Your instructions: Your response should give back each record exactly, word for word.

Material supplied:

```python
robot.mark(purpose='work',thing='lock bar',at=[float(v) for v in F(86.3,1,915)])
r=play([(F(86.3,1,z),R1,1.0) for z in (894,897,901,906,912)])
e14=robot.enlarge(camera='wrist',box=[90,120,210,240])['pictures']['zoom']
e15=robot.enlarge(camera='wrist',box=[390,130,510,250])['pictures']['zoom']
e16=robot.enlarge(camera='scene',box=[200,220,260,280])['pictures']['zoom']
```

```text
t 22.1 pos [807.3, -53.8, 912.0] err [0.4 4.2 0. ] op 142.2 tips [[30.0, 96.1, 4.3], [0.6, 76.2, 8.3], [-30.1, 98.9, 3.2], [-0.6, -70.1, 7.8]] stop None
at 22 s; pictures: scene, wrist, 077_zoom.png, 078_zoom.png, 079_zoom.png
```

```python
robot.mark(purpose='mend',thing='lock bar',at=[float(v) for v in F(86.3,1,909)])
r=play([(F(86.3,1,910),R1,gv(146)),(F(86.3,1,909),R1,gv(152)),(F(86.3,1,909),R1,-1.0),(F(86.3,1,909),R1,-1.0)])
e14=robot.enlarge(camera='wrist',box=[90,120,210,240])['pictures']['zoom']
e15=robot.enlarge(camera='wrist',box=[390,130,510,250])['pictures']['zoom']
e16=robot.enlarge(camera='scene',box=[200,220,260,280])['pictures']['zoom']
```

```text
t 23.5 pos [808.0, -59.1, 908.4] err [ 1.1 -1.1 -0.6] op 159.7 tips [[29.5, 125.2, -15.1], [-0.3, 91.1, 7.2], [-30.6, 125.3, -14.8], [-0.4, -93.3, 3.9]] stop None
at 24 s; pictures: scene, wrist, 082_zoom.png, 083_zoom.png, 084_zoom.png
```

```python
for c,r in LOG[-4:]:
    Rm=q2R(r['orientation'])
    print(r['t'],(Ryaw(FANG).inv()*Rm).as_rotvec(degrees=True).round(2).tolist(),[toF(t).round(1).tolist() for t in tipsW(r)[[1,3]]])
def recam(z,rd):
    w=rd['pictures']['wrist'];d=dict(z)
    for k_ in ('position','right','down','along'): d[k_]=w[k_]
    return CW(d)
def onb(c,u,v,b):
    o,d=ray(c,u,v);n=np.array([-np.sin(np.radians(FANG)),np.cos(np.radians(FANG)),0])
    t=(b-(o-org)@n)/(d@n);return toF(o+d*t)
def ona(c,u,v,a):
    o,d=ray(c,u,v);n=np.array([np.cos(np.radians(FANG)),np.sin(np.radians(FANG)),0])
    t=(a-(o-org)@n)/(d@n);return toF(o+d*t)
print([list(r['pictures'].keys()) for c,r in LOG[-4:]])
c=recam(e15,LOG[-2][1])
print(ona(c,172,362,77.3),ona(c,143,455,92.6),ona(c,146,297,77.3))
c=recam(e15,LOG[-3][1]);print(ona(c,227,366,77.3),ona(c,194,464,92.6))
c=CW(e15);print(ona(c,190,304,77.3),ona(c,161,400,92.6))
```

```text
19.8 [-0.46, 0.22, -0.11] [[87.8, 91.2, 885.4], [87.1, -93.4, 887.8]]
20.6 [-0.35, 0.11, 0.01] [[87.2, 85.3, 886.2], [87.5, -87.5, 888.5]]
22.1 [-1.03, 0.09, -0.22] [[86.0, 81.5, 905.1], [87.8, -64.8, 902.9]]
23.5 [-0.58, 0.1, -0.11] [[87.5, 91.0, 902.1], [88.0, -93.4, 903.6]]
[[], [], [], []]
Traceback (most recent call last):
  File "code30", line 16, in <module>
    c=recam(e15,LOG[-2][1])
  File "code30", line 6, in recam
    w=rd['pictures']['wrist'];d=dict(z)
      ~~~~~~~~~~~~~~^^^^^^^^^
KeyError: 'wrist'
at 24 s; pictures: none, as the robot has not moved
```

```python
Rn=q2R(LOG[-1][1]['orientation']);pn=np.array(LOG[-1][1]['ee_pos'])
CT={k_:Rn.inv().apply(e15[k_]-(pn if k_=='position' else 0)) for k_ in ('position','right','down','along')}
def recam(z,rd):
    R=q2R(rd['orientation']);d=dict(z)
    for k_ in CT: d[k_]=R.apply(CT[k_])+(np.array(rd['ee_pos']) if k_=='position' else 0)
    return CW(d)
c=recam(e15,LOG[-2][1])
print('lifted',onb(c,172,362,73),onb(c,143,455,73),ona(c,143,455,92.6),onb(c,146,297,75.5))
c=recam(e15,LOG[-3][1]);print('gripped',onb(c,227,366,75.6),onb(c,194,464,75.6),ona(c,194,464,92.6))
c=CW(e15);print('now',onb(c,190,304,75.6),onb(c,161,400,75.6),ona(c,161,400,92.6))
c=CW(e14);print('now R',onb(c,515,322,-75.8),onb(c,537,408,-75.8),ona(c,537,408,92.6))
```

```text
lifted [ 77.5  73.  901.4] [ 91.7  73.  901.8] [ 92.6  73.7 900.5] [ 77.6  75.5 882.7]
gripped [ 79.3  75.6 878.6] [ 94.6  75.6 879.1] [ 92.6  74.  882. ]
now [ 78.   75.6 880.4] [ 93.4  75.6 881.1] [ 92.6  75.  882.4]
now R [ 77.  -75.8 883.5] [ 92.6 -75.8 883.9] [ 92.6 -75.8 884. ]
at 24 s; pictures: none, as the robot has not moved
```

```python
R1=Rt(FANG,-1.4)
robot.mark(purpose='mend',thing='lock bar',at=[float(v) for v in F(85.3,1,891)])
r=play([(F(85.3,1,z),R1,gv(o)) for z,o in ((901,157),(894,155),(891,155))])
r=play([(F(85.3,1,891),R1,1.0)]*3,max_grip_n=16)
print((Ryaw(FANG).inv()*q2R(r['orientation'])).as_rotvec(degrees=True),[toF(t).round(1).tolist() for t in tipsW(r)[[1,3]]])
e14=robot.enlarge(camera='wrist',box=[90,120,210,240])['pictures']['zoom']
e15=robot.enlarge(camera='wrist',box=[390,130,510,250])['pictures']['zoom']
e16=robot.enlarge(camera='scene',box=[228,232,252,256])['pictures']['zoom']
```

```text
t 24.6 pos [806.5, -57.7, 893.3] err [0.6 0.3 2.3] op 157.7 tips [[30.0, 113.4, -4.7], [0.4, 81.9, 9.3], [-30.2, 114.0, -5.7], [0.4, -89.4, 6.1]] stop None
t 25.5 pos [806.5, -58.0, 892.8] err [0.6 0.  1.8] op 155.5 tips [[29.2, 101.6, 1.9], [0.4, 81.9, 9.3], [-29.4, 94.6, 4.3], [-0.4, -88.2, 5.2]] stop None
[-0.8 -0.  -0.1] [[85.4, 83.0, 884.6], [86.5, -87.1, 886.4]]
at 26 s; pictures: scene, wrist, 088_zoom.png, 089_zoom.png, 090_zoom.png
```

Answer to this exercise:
```python
robot.mark(purpose='work',thing='lock bar',at=[float(v) for v in F(86.3,1,915)])
r=play([(F(86.3,1,z),R1,1.0) for z in (894,897,901,906,912)])
e14=robot.enlarge(camera='wrist',box=[90,120,210,240])['pictures']['zoom']
e15=robot.enlarge(camera='wrist',box=[390,130,510,250])['pictures']['zoom']
e16=robot.enlarge(camera='scene',box=[200,220,260,280])['pictures']['zoom']
```

```text
t 22.1 pos [807.3, -53.8, 912.0] err [0.4 4.2 0. ] op 142.2 tips [[30.0, 96.1, 4.3], [0.6, 76.2, 8.3], [-30.1, 98.9, 3.2], [-0.6, -70.1, 7.8]] stop None
at 22 s; pictures: scene, wrist, 077_zoom.png, 078_zoom.png, 079_zoom.png
```

```python
robot.mark(purpose='mend',thing='lock bar',at=[float(v) for v in F(86.3,1,909)])
r=play([(F(86.3,1,910),R1,gv(146)),(F(86.3,1,909),R1,gv(152)),(F(86.3,1,909),R1,-1.0),(F(86.3,1,909),R1,-1.0)])
e14=robot.enlarge(camera='wrist',box=[90,120,210,240])['pictures']['zoom']
e15=robot.enlarge(camera='wrist',box=[390,130,510,250])['pictures']['zoom']
e16=robot.enlarge(camera='scene',box=[200,220,260,280])['pictures']['zoom']
```

```text
t 23.5 pos [808.0, -59.1, 908.4] err [ 1.1 -1.1 -0.6] op 159.7 tips [[29.5, 125.2, -15.1], [-0.3, 91.1, 7.2], [-30.6, 125.3, -14.8], [-0.4, -93.3, 3.9]] stop None
at 24 s; pictures: scene, wrist, 082_zoom.png, 083_zoom.png, 084_zoom.png
```

```python
for c,r in LOG[-4:]:
    Rm=q2R(r['orientation'])
    print(r['t'],(Ryaw(FANG).inv()*Rm).as_rotvec(degrees=True).round(2).tolist(),[toF(t).round(1).tolist() for t in tipsW(r)[[1,3]]])
def recam(z,rd):
    w=rd['pictures']['wrist'];d=dict(z)
    for k_ in ('position','right','down','along'): d[k_]=w[k_]
    return CW(d)
def onb(c,u,v,b):
    o,d=ray(c,u,v);n=np.array([-np.sin(np.radians(FANG)),np.cos(np.radians(FANG)),0])
    t=(b-(o-org)@n)/(d@n);return toF(o+d*t)
def ona(c,u,v,a):
    o,d=ray(c,u,v);n=np.array([np.cos(np.radians(FANG)),np.sin(np.radians(FANG)),0])
    t=(a-(o-org)@n)/(d@n);return toF(o+d*t)
print([list(r['pictures'].keys()) for c,r in LOG[-4:]])
c=recam(e15,LOG[-2][1])
print(ona(c,172,362,77.3),ona(c,143,455,92.6),ona(c,146,297,77.3))
c=recam(e15,LOG[-3][1]);print(ona(c,227,366,77.3),ona(c,194,464,92.6))
c=CW(e15);print(ona(c,190,304,77.3),ona(c,161,400,92.6))
```

```text
19.8 [-0.46, 0.22, -0.11] [[87.8, 91.2, 885.4], [87.1, -93.4, 887.8]]
20.6 [-0.35, 0.11, 0.01] [[87.2, 85.3, 886.2], [87.5, -87.5, 888.5]]
22.1 [-1.03, 0.09, -0.22] [[86.0, 81.5, 905.1], [87.8, -64.8, 902.9]]
23.5 [-0.58, 0.1, -0.11] [[87.5, 91.0, 902.1], [88.0, -93.4, 903.6]]
[[], [], [], []]
Traceback (most recent call last):
  File "code30", line 16, in <module>
    c=recam(e15,LOG[-2][1])
  File "code30", line 6, in recam
    w=rd['pictures']['wrist'];d=dict(z)
      ~~~~~~~~~~~~~~^^^^^^^^^
KeyError: 'wrist'
at 24 s; pictures: none, as the robot has not moved
```

```python
Rn=q2R(LOG[-1][1]['orientation']);pn=np.array(LOG[-1][1]['ee_pos'])
CT={k_:Rn.inv().apply(e15[k_]-(pn if k_=='position' else 0)) for k_ in ('position','right','down','along')}
def recam(z,rd):
    R=q2R(rd['orientation']);d=dict(z)
    for k_ in CT: d[k_]=R.apply(CT[k_])+(np.array(rd['ee_pos']) if k_=='position' else 0)
    return CW(d)
c=recam(e15,LOG[-2][1])
print('lifted',onb(c,172,362,73),onb(c,143,455,73),ona(c,143,455,92.6),onb(c,146,297,75.5))
c=recam(e15,LOG[-3][1]);print('gripped',onb(c,227,366,75.6),onb(c,194,464,75.6),ona(c,194,464,92.6))
c=CW(e15);print('now',onb(c,190,304,75.6),onb(c,161,400,75.6),ona(c,161,400,92.6))
c=CW(e14);print('now R',onb(c,515,322,-75.8),onb(c,537,408,-75.8),ona(c,537,408,92.6))
```

```text
lifted [ 77.5  73.  901.4] [ 91.7  73.  901.8] [ 92.6  73.7 900.5] [ 77.6  75.5 882.7]
gripped [ 79.3  75.6 878.6] [ 94.6  75.6 879.1] [ 92.6  74.  882. ]
now [ 78.   75.6 880.4] [ 93.4  75.6 881.1] [ 92.6  75.  882.4]
now R [ 77.  -75.8 883.5] [ 92.6 -75.8 883.9] [ 92.6 -75.8 884. ]
at 24 s; pictures: none, as the robot has not moved
```

```python
R1=Rt(FANG,-1.4)
robot.mark(purpose='mend',thing='lock bar',at=[float(v) for v in F(85.3,1,891)])
r=play([(F(85.3,1,z),R1,gv(o)) for z,o in ((901,157),(894,155),(891,155))])
r=play([(F(85.3,1,891),R1,1.0)]*3,max_grip_n=16)
print((Ryaw(FANG).inv()*q2R(r['orientation'])).as_rotvec(degrees=True),[toF(t).round(1).tolist() for t in tipsW(r)[[1,3]]])
e14=robot.enlarge(camera='wrist',box=[90,120,210,240])['pictures']['zoom']
e15=robot.enlarge(camera='wrist',box=[390,130,510,250])['pictures']['zoom']
e16=robot.enlarge(camera='scene',box=[228,232,252,256])['pictures']['zoom']
```

```text
t 24.6 pos [806.5, -57.7, 893.3] err [0.6 0.3 2.3] op 157.7 tips [[30.0, 113.4, -4.7], [0.4, 81.9, 9.3], [-30.2, 114.0, -5.7], [0.4, -89.4, 6.1]] stop None
t 25.5 pos [806.5, -58.0, 892.8] err [0.6 0.  1.8] op 155.5 tips [[29.2, 101.6, 1.9], [0.4, 81.9, 9.3], [-29.4, 94.6, 4.3], [-0.4, -88.2, 5.2]] stop None
[-0.8 -0.  -0.1] [[85.4, 83.0, 884.6], [86.5, -87.1, 886.4]]
at 26 s; pictures: scene, wrist, 088_zoom.png, 089_zoom.png, 090_zoom.png
```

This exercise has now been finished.